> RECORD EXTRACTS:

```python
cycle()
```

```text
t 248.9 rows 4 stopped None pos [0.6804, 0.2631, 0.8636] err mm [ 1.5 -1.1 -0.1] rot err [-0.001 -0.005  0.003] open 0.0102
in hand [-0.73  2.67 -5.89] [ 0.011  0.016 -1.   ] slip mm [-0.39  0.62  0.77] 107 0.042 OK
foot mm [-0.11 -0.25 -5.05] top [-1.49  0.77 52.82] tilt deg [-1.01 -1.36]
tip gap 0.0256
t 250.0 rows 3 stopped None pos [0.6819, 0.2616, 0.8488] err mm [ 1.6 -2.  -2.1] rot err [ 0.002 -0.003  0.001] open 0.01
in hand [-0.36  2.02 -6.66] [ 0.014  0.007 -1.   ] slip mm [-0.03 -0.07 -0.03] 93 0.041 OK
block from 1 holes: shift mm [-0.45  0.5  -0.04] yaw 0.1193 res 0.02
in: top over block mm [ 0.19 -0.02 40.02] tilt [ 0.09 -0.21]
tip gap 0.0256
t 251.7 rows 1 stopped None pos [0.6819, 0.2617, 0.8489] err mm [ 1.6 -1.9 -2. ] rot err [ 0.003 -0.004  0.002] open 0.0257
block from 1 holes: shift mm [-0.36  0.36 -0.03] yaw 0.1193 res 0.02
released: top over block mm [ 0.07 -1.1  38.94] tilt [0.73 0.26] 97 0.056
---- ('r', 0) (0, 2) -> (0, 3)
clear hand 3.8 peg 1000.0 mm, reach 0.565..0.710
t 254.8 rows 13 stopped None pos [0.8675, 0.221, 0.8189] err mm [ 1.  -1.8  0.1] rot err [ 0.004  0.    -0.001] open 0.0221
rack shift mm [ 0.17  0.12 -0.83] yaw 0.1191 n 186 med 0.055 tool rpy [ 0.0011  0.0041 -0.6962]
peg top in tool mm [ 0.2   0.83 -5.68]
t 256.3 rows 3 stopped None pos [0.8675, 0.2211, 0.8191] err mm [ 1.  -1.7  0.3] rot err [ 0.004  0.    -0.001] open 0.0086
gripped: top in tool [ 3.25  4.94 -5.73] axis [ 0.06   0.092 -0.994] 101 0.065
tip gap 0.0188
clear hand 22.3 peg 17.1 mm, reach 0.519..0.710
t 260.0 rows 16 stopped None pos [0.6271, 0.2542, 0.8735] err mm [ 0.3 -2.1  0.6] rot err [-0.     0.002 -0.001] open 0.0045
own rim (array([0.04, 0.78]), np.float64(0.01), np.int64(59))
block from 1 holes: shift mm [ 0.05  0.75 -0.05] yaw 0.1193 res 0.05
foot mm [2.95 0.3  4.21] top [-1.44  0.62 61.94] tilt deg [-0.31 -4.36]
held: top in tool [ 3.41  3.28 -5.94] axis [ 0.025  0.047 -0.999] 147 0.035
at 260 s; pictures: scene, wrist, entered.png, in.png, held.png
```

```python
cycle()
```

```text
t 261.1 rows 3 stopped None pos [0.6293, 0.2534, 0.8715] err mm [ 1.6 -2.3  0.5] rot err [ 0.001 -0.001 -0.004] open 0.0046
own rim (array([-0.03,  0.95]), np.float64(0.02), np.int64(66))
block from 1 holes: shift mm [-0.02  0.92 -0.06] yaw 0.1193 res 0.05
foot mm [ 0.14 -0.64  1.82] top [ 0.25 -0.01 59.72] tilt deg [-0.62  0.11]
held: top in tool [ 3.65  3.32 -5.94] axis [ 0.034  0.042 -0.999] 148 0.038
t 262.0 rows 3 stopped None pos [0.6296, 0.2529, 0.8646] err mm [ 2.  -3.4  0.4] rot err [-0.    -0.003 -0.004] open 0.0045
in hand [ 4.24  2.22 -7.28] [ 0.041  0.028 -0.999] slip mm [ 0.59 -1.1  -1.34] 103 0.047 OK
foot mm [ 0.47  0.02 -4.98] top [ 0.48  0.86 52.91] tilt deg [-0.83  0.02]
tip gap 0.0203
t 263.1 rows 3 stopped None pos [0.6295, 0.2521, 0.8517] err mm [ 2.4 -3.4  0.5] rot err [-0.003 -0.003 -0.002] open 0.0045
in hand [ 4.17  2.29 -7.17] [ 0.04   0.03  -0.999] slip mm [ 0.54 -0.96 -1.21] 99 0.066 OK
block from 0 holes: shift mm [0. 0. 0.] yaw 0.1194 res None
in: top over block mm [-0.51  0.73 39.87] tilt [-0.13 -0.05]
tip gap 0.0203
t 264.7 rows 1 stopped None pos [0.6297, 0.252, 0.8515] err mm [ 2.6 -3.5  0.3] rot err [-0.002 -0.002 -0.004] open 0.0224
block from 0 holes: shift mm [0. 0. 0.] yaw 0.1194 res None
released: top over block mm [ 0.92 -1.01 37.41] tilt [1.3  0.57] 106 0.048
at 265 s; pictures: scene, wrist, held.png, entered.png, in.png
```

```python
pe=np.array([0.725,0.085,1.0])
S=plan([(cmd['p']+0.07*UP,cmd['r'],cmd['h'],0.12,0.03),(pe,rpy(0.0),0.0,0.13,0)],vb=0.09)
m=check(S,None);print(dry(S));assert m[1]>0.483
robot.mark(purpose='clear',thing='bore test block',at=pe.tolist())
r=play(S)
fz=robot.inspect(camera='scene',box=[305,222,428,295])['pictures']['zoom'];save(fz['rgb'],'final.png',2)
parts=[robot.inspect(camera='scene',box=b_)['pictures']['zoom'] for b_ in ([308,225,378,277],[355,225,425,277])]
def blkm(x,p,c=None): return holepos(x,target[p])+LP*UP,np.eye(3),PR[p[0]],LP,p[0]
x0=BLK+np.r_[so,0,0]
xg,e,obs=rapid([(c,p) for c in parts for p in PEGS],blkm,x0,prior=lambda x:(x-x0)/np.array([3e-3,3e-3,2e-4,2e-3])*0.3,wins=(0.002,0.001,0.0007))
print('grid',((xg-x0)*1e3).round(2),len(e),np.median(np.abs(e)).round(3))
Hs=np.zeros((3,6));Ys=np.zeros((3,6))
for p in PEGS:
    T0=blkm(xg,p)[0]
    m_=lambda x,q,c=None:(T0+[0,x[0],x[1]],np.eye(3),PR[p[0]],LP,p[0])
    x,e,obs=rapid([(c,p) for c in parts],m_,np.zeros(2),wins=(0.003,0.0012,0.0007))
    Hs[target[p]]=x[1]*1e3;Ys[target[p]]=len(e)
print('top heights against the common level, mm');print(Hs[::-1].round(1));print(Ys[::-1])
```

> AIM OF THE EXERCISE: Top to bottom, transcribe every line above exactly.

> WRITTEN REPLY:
```python
cycle()
```

```text
t 248.9 rows 4 stopped None pos [0.6804, 0.2631, 0.8636] err mm [ 1.5 -1.1 -0.1] rot err [-0.001 -0.005  0.003] open 0.0102
in hand [-0.73  2.67 -5.89] [ 0.011  0.016 -1.   ] slip mm [-0.39  0.62  0.77] 107 0.042 OK
foot mm [-0.11 -0.25 -5.05] top [-1.49  0.77 52.82] tilt deg [-1.01 -1.36]
tip gap 0.0256
t 250.0 rows 3 stopped None pos [0.6819, 0.2616, 0.8488] err mm [ 1.6 -2.  -2.1] rot err [ 0.002 -0.003  0.001] open 0.01
in hand [-0.36  2.02 -6.66] [ 0.014  0.007 -1.   ] slip mm [-0.03 -0.07 -0.03] 93 0.041 OK
block from 1 holes: shift mm [-0.45  0.5  -0.04] yaw 0.1193 res 0.02
in: top over block mm [ 0.19 -0.02 40.02] tilt [ 0.09 -0.21]
tip gap 0.0256
t 251.7 rows 1 stopped None pos [0.6819, 0.2617, 0.8489] err mm [ 1.6 -1.9 -2. ] rot err [ 0.003 -0.004  0.002] open 0.0257
block from 1 holes: shift mm [-0.36  0.36 -0.03] yaw 0.1193 res 0.02
released: top over block mm [ 0.07 -1.1  38.94] tilt [0.73 0.26] 97 0.056
---- ('r', 0) (0, 2) -> (0, 3)
clear hand 3.8 peg 1000.0 mm, reach 0.565..0.710
t 254.8 rows 13 stopped None pos [0.8675, 0.221, 0.8189] err mm [ 1.  -1.8  0.1] rot err [ 0.004  0.    -0.001] open 0.0221
rack shift mm [ 0.17  0.12 -0.83] yaw 0.1191 n 186 med 0.055 tool rpy [ 0.0011  0.0041 -0.6962]
peg top in tool mm [ 0.2   0.83 -5.68]
t 256.3 rows 3 stopped None pos [0.8675, 0.2211, 0.8191] err mm [ 1.  -1.7  0.3] rot err [ 0.004  0.    -0.001] open 0.0086
gripped: top in tool [ 3.25  4.94 -5.73] axis [ 0.06   0.092 -0.994] 101 0.065
tip gap 0.0188
clear hand 22.3 peg 17.1 mm, reach 0.519..0.710
t 260.0 rows 16 stopped None pos [0.6271, 0.2542, 0.8735] err mm [ 0.3 -2.1  0.6] rot err [-0.     0.002 -0.001] open 0.0045
own rim (array([0.04, 0.78]), np.float64(0.01), np.int64(59))
block from 1 holes: shift mm [ 0.05  0.75 -0.05] yaw 0.1193 res 0.05
foot mm [2.95 0.3  4.21] top [-1.44  0.62 61.94] tilt deg [-0.31 -4.36]
held: top in tool [ 3.41  3.28 -5.94] axis [ 0.025  0.047 -0.999] 147 0.035
at 260 s; pictures: scene, wrist, entered.png, in.png, held.png
```

```python
cycle()
```

```text
t 261.1 rows 3 stopped None pos [0.6293, 0.2534, 0.8715] err mm [ 1.6 -2.3  0.5] rot err [ 0.001 -0.001 -0.004] open 0.0046
own rim (array([-0.03,  0.95]), np.float64(0.02), np.int64(66))
block from 1 holes: shift mm [-0.02  0.92 -0.06] yaw 0.1193 res 0.05
foot mm [ 0.14 -0.64  1.82] top [ 0.25 -0.01 59.72] tilt deg [-0.62  0.11]
held: top in tool [ 3.65  3.32 -5.94] axis [ 0.034  0.042 -0.999] 148 0.038
t 262.0 rows 3 stopped None pos [0.6296, 0.2529, 0.8646] err mm [ 2.  -3.4  0.4] rot err [-0.    -0.003 -0.004] open 0.0045
in hand [ 4.24  2.22 -7.28] [ 0.041  0.028 -0.999] slip mm [ 0.59 -1.1  -1.34] 103 0.047 OK
foot mm [ 0.47  0.02 -4.98] top [ 0.48  0.86 52.91] tilt deg [-0.83  0.02]
tip gap 0.0203
t 263.1 rows 3 stopped None pos [0.6295, 0.2521, 0.8517] err mm [ 2.4 -3.4  0.5] rot err [-0.003 -0.003 -0.002] open 0.0045
in hand [ 4.17  2.29 -7.17] [ 0.04   0.03  -0.999] slip mm [ 0.54 -0.96 -1.21] 99 0.066 OK
block from 0 holes: shift mm [0. 0. 0.] yaw 0.1194 res None
in: top over block mm [-0.51  0.73 39.87] tilt [-0.13 -0.05]
tip gap 0.0203
t 264.7 rows 1 stopped None pos [0.6297, 0.252, 0.8515] err mm [ 2.6 -3.5  0.3] rot err [-0.002 -0.002 -0.004] open 0.0224
block from 0 holes: shift mm [0. 0. 0.] yaw 0.1194 res None
released: top over block mm [ 0.92 -1.01 37.41] tilt [1.3  0.57] 106 0.048
at 265 s; pictures: scene, wrist, held.png, entered.png, in.png
```

```python
pe=np.array([0.725,0.085,1.0])
S=plan([(cmd['p']+0.07*UP,cmd['r'],cmd['h'],0.12,0.03),(pe,rpy(0.0),0.0,0.13,0)],vb=0.09)
m=check(S,None);print(dry(S));assert m[1]>0.483
robot.mark(purpose='clear',thing='bore test block',at=pe.tolist())
r=play(S)
fz=robot.inspect(camera='scene',box=[305,222,428,295])['pictures']['zoom'];save(fz['rgb'],'final.png',2)
parts=[robot.inspect(camera='scene',box=b_)['pictures']['zoom'] for b_ in ([308,225,378,277],[355,225,425,277])]
def blkm(x,p,c=None): return holepos(x,target[p])+LP*UP,np.eye(3),PR[p[0]],LP,p[0]
x0=BLK+np.r_[so,0,0]
xg,e,obs=rapid([(c,p) for c in parts for p in PEGS],blkm,x0,prior=lambda x:(x-x0)/np.array([3e-3,3e-3,2e-4,2e-3])*0.3,wins=(0.002,0.001,0.0007))
print('grid',((xg-x0)*1e3).round(2),len(e),np.median(np.abs(e)).round(3))
Hs=np.zeros((3,6));Ys=np.zeros((3,6))
for p in PEGS:
    T0=blkm(xg,p)[0]
    m_=lambda x,q,c=None:(T0+[0,x[0],x[1]],np.eye(3),PR[p[0]],LP,p[0])
    x,e,obs=rapid([(c,p) for c in parts],m_,np.zeros(2),wins=(0.003,0.0012,0.0007))
    Hs[target[p]]=x[1]*1e3;Ys[target[p]]=len(e)
print('top heights against the common level, mm');print(Hs[::-1].round(1));print(Ys[::-1])
```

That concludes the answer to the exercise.